The wooden parts of the interior doors are complete. According to the blueprints, the inner doors are hollow-core types, with sheets of SUPER-thin birch plywood glued over blocks of spruce. My dad and I generally followed the blueprints, though we strengthened the doors a bit by enforcing the hinge and latch areas, as well as using a traditional arch-block. Here are the doors' innards:

ImageImageImage

You can kind of make out the innards of the original doors in this picture from Memphis Belle's radio room, taken by Karl Hauffe back in 79.

Image

It's kind of funny (and annoying) that the blueprints so readily shift back and forth from decimal to fraction. In working on some of the door charts, I agonized over one mathematical conversion only to discover that it was the same size as the chart above - it had only been written out differently. I digress. My wife is working on these charts, and while I had hoped to show them already, the scarcity of sources means that she's having to rebuild a lot more than expected. This one, in particular, is a toughy: it's the CG chart.

Image

I also took the time to clean-up what hardware we already had. We do not have enough hardware to outfit all the doors just yet. We have two front plates, one rear plate, and one handle. We could make-do with other parts, but it would not be accurate. The biggie right now is door hinges, of which we have none. There are also two picture frames that mount on the cockpit door (one 10 1/8 by 5 5/8 and one 10 1/8 by 8 1/8). I have also gone ahead and ordered all the screws will need - after all, Phillips head screws are forbidden! You can see a comparison of the cleaned plates here: (the plate without the curve is the one that goes on the side of the door with the aluminum border)

Image

Anyways, here are the completed doors sitting in my living room.

Image

We have not finished installing the hardware nor have we attached the charts to the doors yet. The folder on the cockpit door is the Flight Reports Folder. Karl Hauffe was able to provide me with the measurements for this as the blueprints did not list dimensions - only parts. We also took the time to build the tail gunner's crawlway hatch. As far as I know, only Memphis Belle still has one installed. The hardware for this, naturally, is virtually nonexistant. It's some sort of slide-bolt with a wooden knob mounted beside the latch. The hinges are supposed to be small affairs that just barely screw on to the door. Regardless, this door is mounted directly behind the tail wheel.

Image

Next up will be finishing up the Cramer posture chairs. We need an example of a four-leg type so we can make some replicas. I have fabric that is a good match, but I cannot do much with it until we have backrests. I had hoped to borrow a chair and a door-hinge from the guys in Urbana but I haven't been able to get in touch with them.

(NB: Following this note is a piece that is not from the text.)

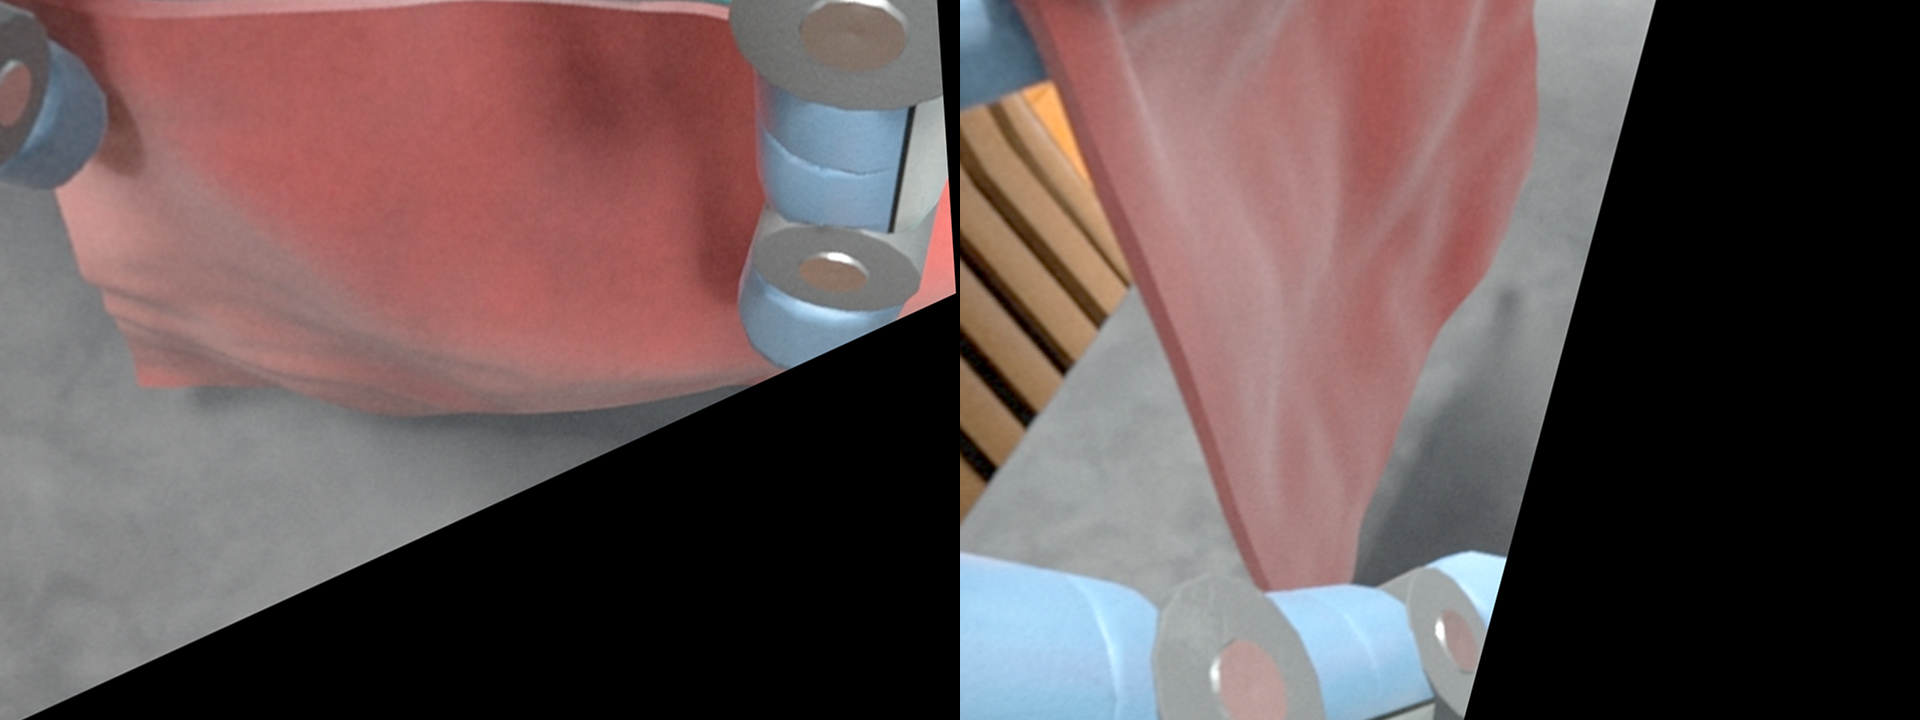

Speaking of Urbana, their radio table looks really nice. Looking over the blueprints, they managed to build the small, pencil-drawer that mounts underneath the table - very rare. The radio table mounts on a swivel, which I'll need an example of before I can get started building. The blueprints are not at all what I expected: the table is hollow and has a terracotta-colored linoleum covering on its top.

Lastly, Colin has asked for me to post another picture for him on WIX. He believes it to be a gun mount of some type but was hoping one of you might have more information. Colin is being nice enough to let us borrow his nose-gun mount, so kudos to him!

Image

-G
http://www.gblume.com


Last edited by TheBigBadGman on Tue Apr 17, 2018 4:51 pm, edited 1 time in total.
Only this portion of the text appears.